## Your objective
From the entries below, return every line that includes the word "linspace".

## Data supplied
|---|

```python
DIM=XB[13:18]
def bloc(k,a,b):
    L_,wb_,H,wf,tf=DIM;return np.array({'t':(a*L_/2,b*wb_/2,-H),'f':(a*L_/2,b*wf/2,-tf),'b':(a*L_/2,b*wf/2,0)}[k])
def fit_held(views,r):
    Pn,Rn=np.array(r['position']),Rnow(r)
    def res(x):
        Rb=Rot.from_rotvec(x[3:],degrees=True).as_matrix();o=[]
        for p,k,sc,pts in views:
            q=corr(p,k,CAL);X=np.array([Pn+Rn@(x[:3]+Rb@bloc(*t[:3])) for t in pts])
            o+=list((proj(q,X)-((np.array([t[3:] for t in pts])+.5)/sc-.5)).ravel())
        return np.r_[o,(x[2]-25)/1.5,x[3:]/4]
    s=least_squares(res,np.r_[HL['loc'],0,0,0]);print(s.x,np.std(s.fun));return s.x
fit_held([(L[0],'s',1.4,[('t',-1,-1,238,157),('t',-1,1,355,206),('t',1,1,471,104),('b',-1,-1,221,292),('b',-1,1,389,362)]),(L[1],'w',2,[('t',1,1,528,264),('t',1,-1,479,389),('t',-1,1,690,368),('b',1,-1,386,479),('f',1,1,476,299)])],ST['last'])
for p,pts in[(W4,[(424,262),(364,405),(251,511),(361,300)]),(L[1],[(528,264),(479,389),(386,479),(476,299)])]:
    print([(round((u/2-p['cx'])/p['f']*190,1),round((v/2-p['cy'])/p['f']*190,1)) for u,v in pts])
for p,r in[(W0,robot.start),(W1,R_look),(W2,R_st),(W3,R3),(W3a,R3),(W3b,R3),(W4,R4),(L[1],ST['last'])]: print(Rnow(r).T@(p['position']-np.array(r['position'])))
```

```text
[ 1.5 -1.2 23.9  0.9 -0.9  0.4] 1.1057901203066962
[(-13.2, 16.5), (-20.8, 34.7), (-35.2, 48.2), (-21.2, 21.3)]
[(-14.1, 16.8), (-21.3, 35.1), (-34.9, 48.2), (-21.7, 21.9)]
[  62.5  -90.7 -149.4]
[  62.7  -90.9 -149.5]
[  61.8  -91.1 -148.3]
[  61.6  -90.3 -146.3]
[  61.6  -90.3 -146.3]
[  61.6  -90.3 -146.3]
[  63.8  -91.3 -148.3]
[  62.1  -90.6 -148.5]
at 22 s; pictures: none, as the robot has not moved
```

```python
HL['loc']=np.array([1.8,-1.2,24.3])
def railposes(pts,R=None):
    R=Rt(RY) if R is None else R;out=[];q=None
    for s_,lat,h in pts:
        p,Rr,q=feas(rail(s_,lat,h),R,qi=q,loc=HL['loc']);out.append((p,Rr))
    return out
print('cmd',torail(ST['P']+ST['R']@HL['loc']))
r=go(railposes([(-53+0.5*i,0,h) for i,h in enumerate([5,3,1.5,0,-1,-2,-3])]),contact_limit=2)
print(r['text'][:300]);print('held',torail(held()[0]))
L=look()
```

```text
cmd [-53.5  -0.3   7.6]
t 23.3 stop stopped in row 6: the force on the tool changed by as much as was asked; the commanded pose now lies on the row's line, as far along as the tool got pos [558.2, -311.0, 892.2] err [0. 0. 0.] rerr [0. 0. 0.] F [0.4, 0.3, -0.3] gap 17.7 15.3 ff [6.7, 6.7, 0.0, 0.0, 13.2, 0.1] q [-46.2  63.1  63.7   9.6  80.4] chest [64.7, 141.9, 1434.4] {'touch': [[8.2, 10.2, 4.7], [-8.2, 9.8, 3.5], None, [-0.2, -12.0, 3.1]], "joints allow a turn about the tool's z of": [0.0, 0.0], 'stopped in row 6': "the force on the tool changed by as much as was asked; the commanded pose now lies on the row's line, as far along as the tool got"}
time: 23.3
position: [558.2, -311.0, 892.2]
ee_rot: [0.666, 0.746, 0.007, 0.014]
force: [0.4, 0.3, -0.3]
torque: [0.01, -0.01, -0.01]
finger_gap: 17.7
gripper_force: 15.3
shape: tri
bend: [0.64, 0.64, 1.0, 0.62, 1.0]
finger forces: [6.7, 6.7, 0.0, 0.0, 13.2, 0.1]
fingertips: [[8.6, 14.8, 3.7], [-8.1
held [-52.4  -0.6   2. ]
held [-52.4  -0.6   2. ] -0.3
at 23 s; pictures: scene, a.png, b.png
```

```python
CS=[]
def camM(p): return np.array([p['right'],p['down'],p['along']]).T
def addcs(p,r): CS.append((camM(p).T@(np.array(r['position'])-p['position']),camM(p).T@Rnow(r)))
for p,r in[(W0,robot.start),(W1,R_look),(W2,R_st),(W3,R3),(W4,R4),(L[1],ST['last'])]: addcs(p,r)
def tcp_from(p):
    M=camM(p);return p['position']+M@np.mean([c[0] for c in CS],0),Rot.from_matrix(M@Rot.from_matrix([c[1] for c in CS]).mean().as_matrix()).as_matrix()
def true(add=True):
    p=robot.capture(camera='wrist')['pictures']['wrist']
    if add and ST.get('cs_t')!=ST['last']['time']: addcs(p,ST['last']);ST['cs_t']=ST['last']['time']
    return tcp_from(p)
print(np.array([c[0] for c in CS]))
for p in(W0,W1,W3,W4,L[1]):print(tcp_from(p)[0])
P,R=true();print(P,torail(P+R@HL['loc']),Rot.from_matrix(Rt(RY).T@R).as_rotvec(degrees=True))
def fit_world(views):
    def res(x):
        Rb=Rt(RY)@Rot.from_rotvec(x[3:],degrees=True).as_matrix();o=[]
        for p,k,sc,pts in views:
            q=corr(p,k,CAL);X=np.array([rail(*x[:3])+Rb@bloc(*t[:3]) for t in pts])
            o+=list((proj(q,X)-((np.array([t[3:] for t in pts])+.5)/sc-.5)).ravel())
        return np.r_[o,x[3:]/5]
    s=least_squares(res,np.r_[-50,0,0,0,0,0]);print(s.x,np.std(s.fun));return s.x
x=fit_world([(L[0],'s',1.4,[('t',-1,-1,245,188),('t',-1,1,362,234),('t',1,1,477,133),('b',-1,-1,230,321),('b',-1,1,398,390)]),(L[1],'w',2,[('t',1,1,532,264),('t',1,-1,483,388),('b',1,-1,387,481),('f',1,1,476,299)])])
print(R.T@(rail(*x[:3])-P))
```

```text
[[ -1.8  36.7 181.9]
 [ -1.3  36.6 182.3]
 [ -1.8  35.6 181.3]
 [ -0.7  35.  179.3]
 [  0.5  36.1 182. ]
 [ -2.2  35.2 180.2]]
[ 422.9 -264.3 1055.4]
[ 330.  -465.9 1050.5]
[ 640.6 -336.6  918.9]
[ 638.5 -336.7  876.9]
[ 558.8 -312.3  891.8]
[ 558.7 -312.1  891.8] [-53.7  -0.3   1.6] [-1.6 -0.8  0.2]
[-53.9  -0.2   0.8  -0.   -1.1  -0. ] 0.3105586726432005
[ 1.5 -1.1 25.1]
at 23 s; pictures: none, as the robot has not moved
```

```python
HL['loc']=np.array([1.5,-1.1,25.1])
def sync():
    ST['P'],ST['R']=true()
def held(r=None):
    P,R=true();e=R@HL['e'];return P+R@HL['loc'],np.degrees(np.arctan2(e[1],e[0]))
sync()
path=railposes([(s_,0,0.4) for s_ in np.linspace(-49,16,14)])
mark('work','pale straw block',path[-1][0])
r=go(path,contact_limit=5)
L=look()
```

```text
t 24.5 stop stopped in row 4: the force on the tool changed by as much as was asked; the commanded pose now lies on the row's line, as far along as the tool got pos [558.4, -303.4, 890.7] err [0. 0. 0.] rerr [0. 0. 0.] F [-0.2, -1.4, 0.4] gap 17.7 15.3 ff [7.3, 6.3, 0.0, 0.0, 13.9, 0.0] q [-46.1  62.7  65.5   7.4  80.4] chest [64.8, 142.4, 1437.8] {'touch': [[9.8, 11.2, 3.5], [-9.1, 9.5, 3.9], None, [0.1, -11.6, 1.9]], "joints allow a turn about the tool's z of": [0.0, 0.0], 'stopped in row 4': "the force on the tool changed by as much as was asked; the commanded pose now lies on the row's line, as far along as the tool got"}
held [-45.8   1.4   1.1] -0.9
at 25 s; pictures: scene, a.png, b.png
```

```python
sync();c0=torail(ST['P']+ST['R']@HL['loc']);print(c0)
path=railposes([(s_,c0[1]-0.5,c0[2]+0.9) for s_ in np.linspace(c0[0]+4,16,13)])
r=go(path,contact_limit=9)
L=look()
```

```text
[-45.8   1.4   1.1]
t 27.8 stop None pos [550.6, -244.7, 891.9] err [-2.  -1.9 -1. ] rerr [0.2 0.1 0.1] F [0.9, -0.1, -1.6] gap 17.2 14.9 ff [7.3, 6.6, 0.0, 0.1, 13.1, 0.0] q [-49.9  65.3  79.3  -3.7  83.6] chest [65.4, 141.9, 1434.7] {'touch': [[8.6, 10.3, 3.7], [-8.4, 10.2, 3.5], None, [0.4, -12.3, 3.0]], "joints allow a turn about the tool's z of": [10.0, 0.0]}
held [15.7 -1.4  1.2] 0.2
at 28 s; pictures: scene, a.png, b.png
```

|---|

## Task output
path=railposes([(s_,0,0.4) for s_ in np.linspace(-49,16,14)])
path=railposes([(s_,c0[1]-0.5,c0[2]+0.9) for s_ in np.linspace(c0[0]+4,16,13)])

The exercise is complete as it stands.